VarunaTTVarunaTT member
First Anniversary First Comment 5 Love Its First Answer
edited November 2021 in Wedding Woes
This week is going slooooooow.  SSDD at work and life.

I've never talked a lot about the breakup with K.  Basically, I threw down an ultimatum based on a repetitive behavior/lies and they walked out on me on Saturday, November 7.  They came back for 2 hours, with their sidepiece, on Sunday while I left and packed the weirdest shit ever (roller derby trophies, pageant crowns, some clothes, but not, as they later yelled at me for, their check book) and ghosted me for 10 days.  I didn't know where they were .  That Friday, I had to make special arrangements to get into the bank b/c of covid restrictions to close down our joint checking account.  The following Tuesday, I had their garage door opener disabled and the locks to the apartment changed.  Once I did that, I 1. finally got some damn sleep and 2. stopped texting them to find out where they were and, something I'm glad didn't happen, trying to get them back.  Thankfully, I was in therapy already through all of this, and my therapist very much helped me through it with realizing some things. 

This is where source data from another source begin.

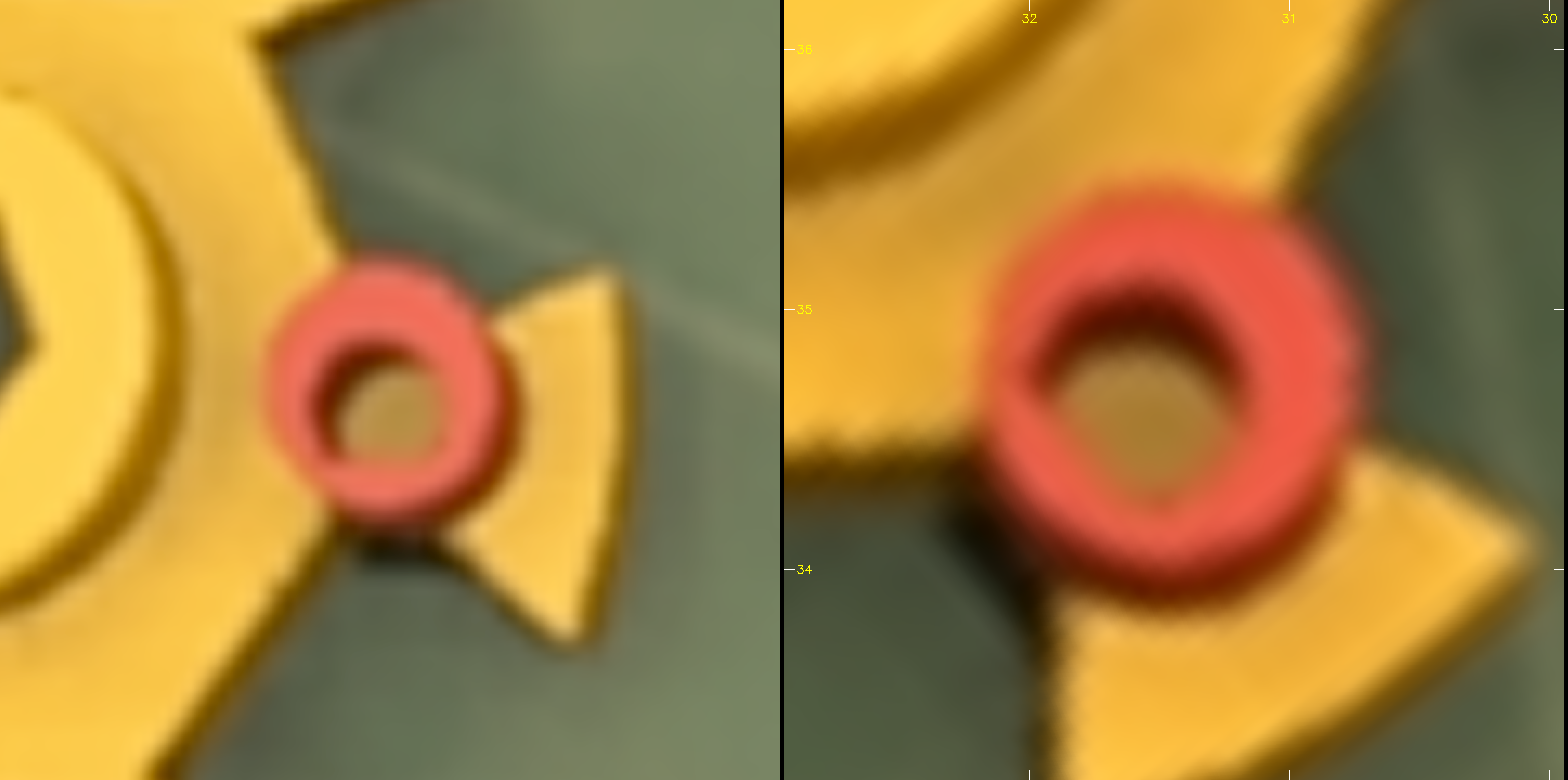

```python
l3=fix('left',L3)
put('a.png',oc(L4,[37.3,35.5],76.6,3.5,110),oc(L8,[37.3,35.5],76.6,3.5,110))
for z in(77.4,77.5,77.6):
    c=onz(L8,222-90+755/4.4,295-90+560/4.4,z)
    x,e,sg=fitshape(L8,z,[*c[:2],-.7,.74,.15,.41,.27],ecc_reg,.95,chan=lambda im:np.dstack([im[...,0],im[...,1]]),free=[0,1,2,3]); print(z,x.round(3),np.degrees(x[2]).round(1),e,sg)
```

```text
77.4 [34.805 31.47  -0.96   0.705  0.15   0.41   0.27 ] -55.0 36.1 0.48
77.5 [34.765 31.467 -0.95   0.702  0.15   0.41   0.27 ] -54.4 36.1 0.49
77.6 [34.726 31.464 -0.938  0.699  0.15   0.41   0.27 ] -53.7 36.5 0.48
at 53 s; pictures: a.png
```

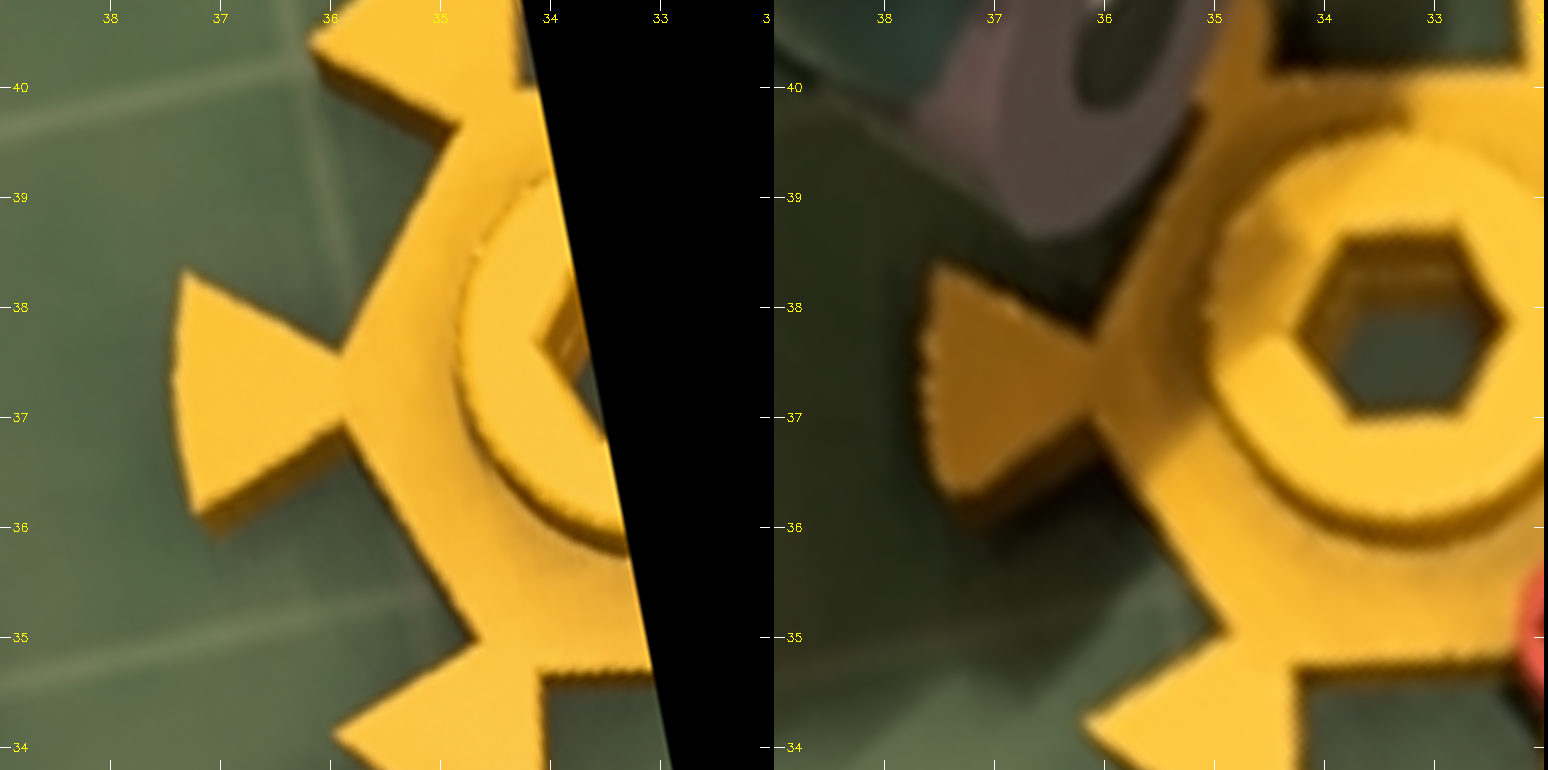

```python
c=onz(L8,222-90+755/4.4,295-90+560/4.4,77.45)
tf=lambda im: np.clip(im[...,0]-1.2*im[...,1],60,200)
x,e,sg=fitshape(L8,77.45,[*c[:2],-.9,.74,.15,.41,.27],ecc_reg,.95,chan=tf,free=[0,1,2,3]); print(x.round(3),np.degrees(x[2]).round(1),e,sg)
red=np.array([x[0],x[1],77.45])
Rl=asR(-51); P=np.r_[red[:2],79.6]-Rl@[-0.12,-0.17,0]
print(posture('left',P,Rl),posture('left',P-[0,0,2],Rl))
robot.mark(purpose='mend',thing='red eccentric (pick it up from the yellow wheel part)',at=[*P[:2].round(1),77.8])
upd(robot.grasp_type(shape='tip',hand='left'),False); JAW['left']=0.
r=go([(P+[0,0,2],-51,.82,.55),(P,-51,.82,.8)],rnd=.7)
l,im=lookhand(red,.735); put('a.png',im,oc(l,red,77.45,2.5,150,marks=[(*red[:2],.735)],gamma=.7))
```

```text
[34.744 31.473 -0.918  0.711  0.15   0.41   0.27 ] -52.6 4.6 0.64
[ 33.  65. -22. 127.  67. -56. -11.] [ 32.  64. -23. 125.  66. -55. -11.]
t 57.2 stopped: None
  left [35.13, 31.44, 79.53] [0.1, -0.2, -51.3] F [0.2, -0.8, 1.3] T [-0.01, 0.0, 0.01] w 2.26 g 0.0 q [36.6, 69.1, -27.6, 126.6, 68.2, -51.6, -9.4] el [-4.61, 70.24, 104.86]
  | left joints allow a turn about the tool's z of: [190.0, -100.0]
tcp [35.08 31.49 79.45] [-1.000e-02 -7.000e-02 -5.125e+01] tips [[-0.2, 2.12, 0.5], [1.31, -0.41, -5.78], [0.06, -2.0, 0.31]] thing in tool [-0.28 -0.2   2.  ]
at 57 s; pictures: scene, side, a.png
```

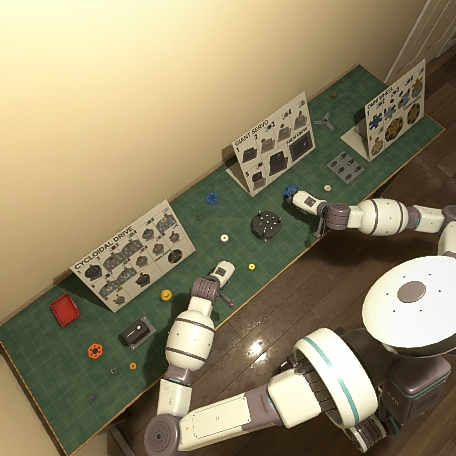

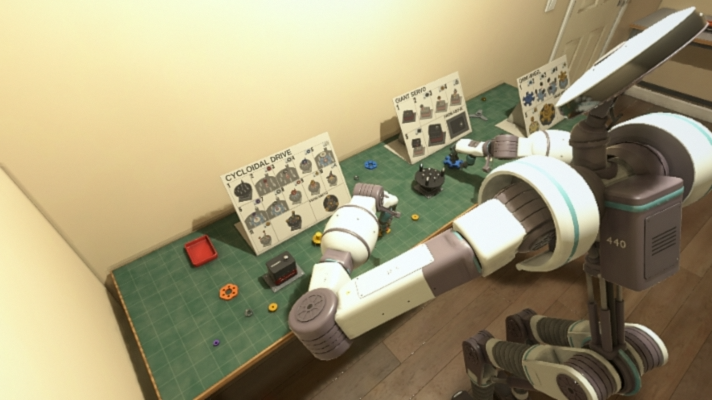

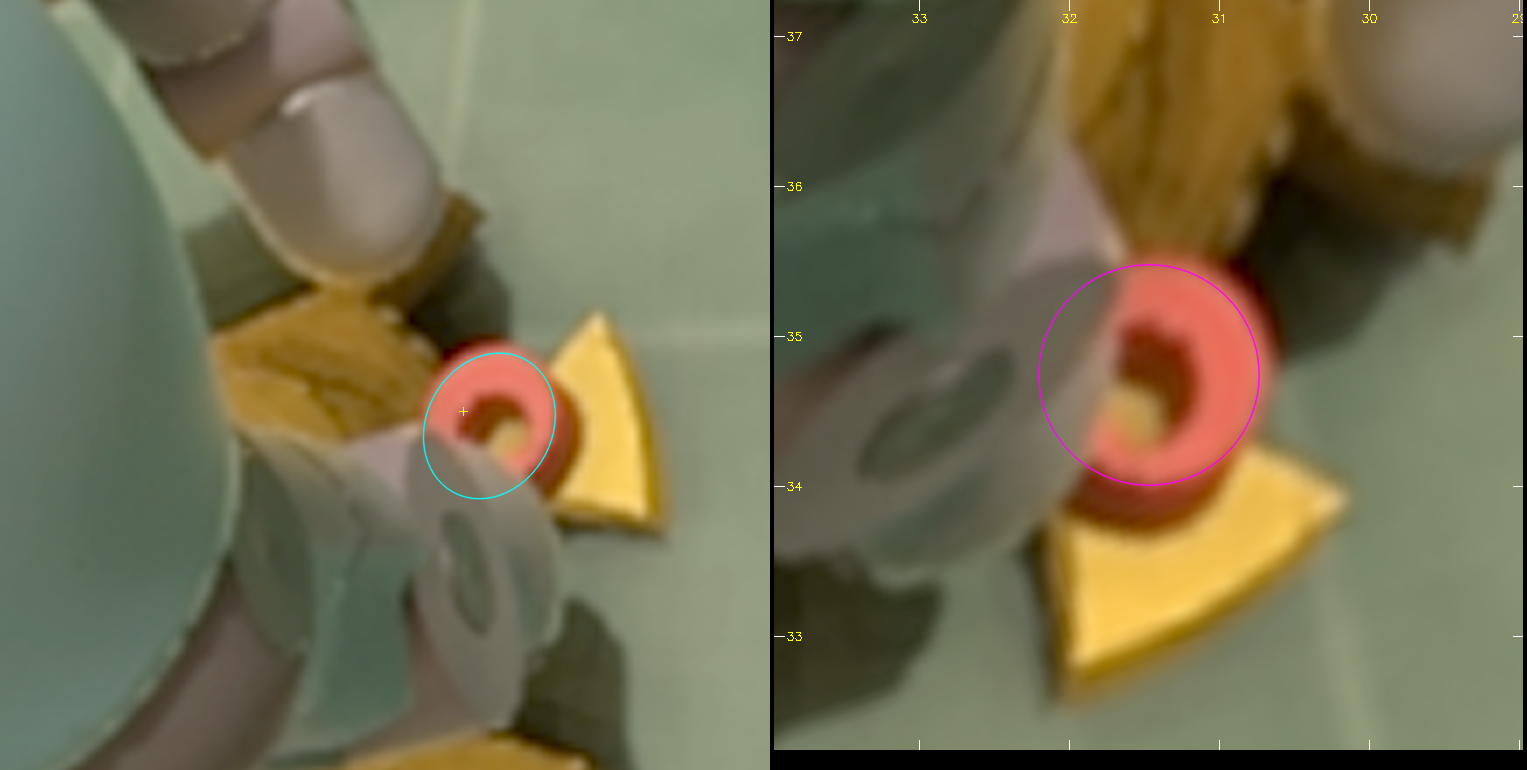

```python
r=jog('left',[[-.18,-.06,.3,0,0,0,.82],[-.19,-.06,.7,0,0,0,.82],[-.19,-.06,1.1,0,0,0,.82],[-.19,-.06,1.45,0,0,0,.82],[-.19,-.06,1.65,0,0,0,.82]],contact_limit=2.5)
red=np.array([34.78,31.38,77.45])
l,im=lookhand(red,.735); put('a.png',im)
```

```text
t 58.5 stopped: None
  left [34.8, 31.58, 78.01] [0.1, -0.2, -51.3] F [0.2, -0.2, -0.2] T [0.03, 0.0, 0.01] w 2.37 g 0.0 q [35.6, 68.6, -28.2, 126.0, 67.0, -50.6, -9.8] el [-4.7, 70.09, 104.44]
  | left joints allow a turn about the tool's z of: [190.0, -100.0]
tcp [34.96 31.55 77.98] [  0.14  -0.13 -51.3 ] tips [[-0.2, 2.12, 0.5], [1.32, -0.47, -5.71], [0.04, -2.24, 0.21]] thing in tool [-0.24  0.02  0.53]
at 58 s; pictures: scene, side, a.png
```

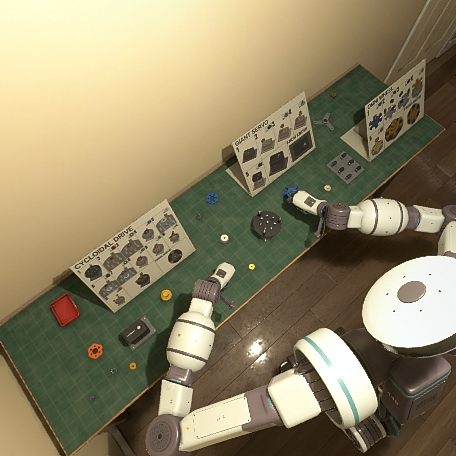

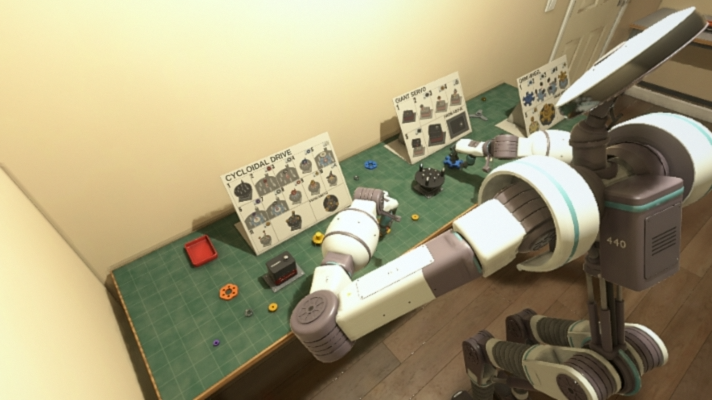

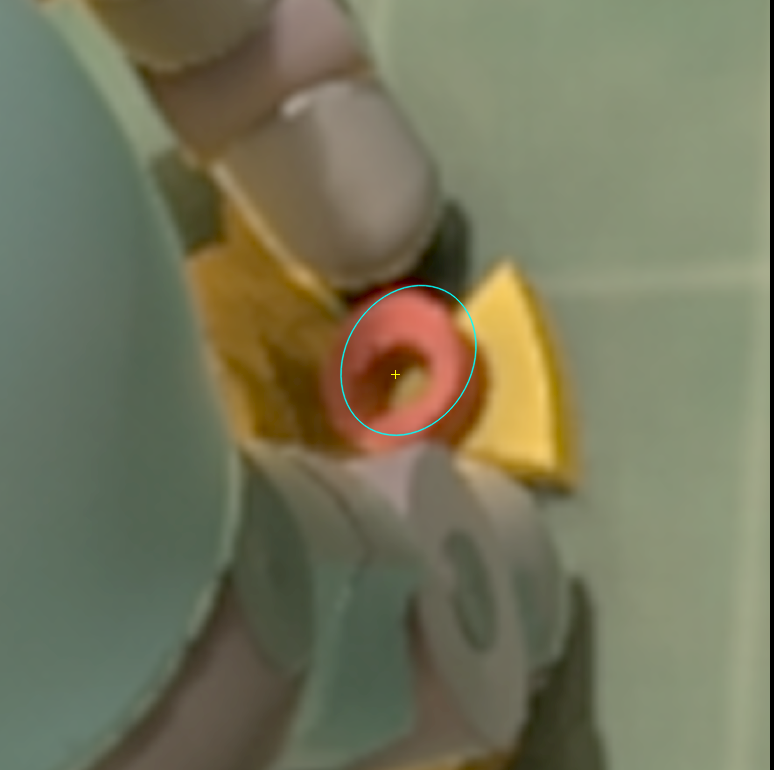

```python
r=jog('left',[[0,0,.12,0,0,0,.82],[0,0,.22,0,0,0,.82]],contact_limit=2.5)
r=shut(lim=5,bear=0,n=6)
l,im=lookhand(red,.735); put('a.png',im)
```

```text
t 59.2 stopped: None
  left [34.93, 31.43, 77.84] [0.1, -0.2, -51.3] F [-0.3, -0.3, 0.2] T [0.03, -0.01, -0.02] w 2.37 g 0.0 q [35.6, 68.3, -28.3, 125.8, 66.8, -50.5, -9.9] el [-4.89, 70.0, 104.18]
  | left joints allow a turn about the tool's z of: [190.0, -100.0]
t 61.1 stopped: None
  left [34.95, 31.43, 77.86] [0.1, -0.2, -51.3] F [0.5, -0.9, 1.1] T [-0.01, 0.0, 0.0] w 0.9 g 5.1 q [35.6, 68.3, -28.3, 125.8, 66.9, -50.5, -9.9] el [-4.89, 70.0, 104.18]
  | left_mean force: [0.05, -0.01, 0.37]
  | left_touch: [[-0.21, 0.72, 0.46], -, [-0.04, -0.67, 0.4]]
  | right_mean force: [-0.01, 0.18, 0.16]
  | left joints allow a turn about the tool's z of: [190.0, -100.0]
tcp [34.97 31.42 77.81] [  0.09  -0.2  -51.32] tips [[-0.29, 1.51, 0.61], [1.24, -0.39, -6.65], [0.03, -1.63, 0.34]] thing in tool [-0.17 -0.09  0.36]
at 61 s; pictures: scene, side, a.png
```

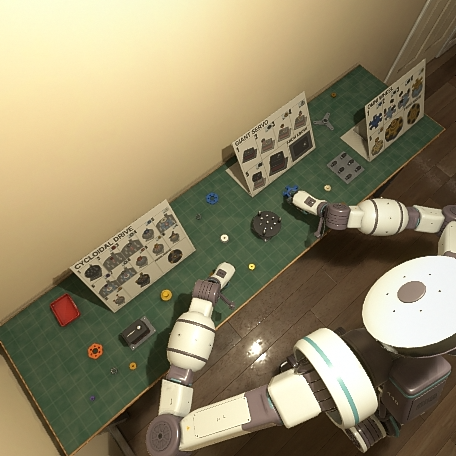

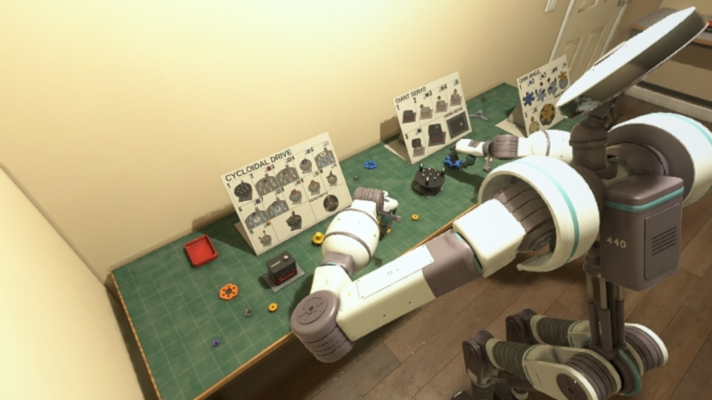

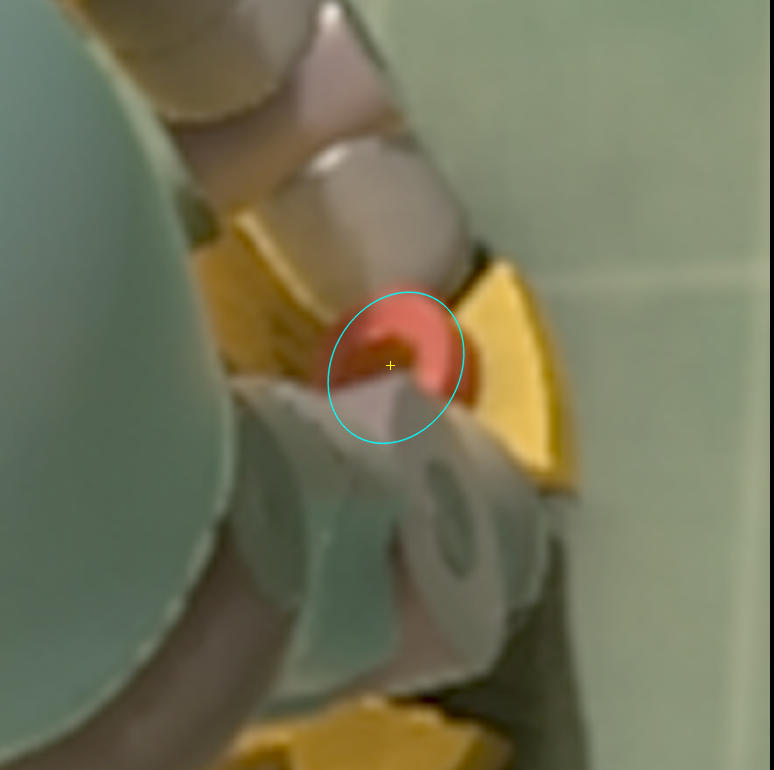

K texted me 2 days later, some long drawn out messiness.  I was polite, but cold.  They then started trying to make plans to have their mother come over, when I was at work, to start packing their things.  I said no, this was my space now and I didn't let people into my space to take things out when I wasn't there.  K tried to argue with me.  I then informed them that I had closed the checking account and locked them out of the apartment.  They lost their mind and sent supremely nasty texts.  I packed up and organized all of their shit, made arrangements with their parents came to pick it up, and moved them out.  It wasn't totally finished until January b/c there were some exchanges of things.  I don't regret the relationship and there were some really good things that came out of it for me.  I also never want to see their face again.  Seeing some of my FB memories this week has been hard to see, but I'm also proud of how far I've come.  I got together with K so quickly after the divorce (even though I felt like I'd been single for years in my marriage) that I had a lot to deal with.

So, anyway, I've come through this remembrance pretty okay and I'm glad for that.  It wasn't as hard as I thought it would be, but that's a testament to the work I've done mentally and physically, so I'm proud of myself.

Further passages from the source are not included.